第25話「スーパーまるかみ、届けた味と変わらぬ笑顔」
昼の賑わいが落ち着いて、店の空気がゆったりと動き出す時間帯だった。
レジ横で伝票を整理していると、入口の自動ドアが静かに開く。
顔を上げれば、アラットさんが鞄を肩に提げて入ってきた。
やや疲れは見えるけど、顔はどこか晴れやかだった。
「こんにちは、店長さん。先日はありがとうございました」
「いらっしゃいませ、アラットさん。どうでしたか?」
そう尋ねると、アラットさんは鞄を軽く叩いてから、にこりと笑った。
「はい、完売でした。最後の一つが売れたのは夕方でしたけど、全部、ちゃんとお客様の手に渡りました」
「それは……素晴らしいですね。
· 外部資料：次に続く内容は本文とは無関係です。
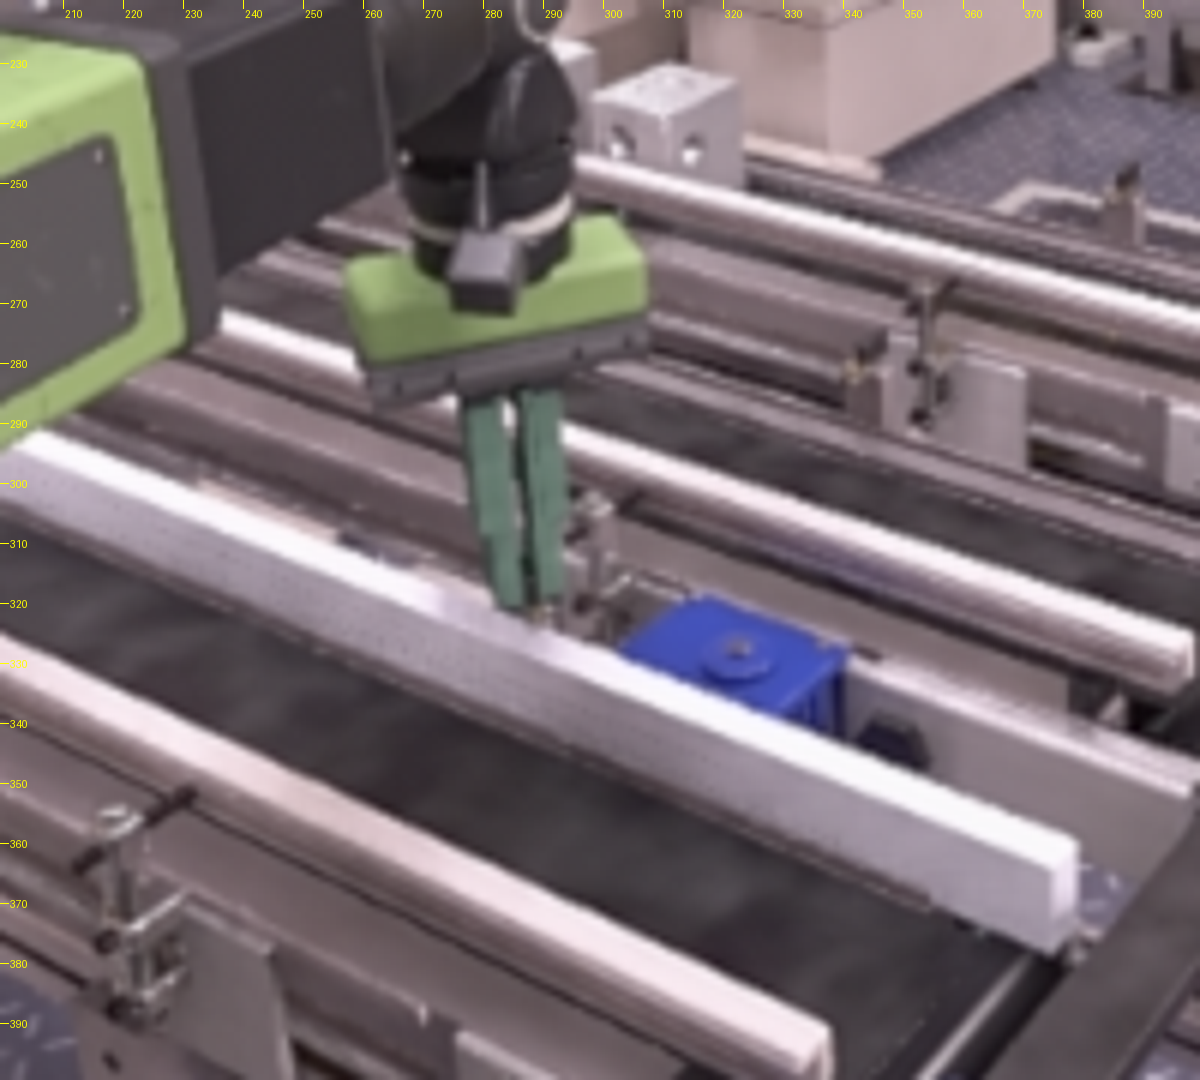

おめでとうございます」
「ありがとうございます。鞄の効果も大きかったですが、やっぱり味の力が強かったんです。『また来るの?』って、何人かに聞かれました」
「うれしいお言葉ですね。まるかみの商品が、きちんと届いたという証拠です」
「はい。渡したときの『おいしい』の顔が、ほんとうに印象的で……。それが嬉しくて、余った分も結局、誰にもあげずに全部売りました」
アラットさんの目には、初めての試みをやり遂げた手応えがにじんでいた。
棚の向こうから、やわらかな足音が近づいてきた。
ミリエラさんだった。手にはかご、笑みを浮かべたまま近寄ってくる。
「それは、素敵なことでしたね。届けるというのは、ただの運搬とは違うのでしょう?」
「これはこれは、お久しぶりです……ミリエラ殿。はい、まさにその通りでした」
「きっと、まるかみの惣菜を“思い出す味”にした人が、何人かできたと思いますよ」
その言葉に、アラットさんは少しだけ照れながら笑った。
「そうだったら、本当に嬉しいです。……実は、揚げ物を並べた瞬間、少し湯気が立ってて。ふわっと香ばしい匂いが広がって、それで立ち止まってくれた人もいました」
「揚げ物は、香りも音も、ごちそうの一部ですから。五感を刺激する料理は強いですよ」
ミリエラさんは目を細めて、どこか楽しそうに言った。
「いいお話をありがとうございました、アラットさん」
俺は伝票に印をつけながら、改めて声をかける。
「今後も、無理のない範囲で続けてみてください。こちらでも準備できるようにしておきます」
「はい。次はもう少しだけ数を増やしてみようかと思っています」
「その際は、またご相談ください」
アラットさんは深く頭を下げて、肩に鞄をかけ直した。
「では、また笑顔で報告に来られるように頑張ります」
アラットさんが帰ったあと、ミリエラさんが俺のほうを向いて言った。
「店長さん。ああして、誰かにまるかみの味を伝えてくれる方がいるのは、すてきなことですね」
「ええ。ありがたいお話です。少しずつでも、こうして広がっていくのはうれしいことです」
「シルヴィさんも、そろそろ“届ける”という意味に触れていく時期かもしれませんね」
「そうですね。彼女にはいずれ、表からも裏からも、店を見て感じてもらいたいと思っています」
午後の日差しがレジ横に差し込んでくる。
俺は伝票の空いた余白に、アラットさんの名前と「完売」とだけ書き足した。
きっとこの先も、何かの節目にはこの文字が思い出される気がした。
空には今日も、太陽と月。
スーパーまるかみ、誰かに届いたその味が、またひとつ笑顔をつないでいきます。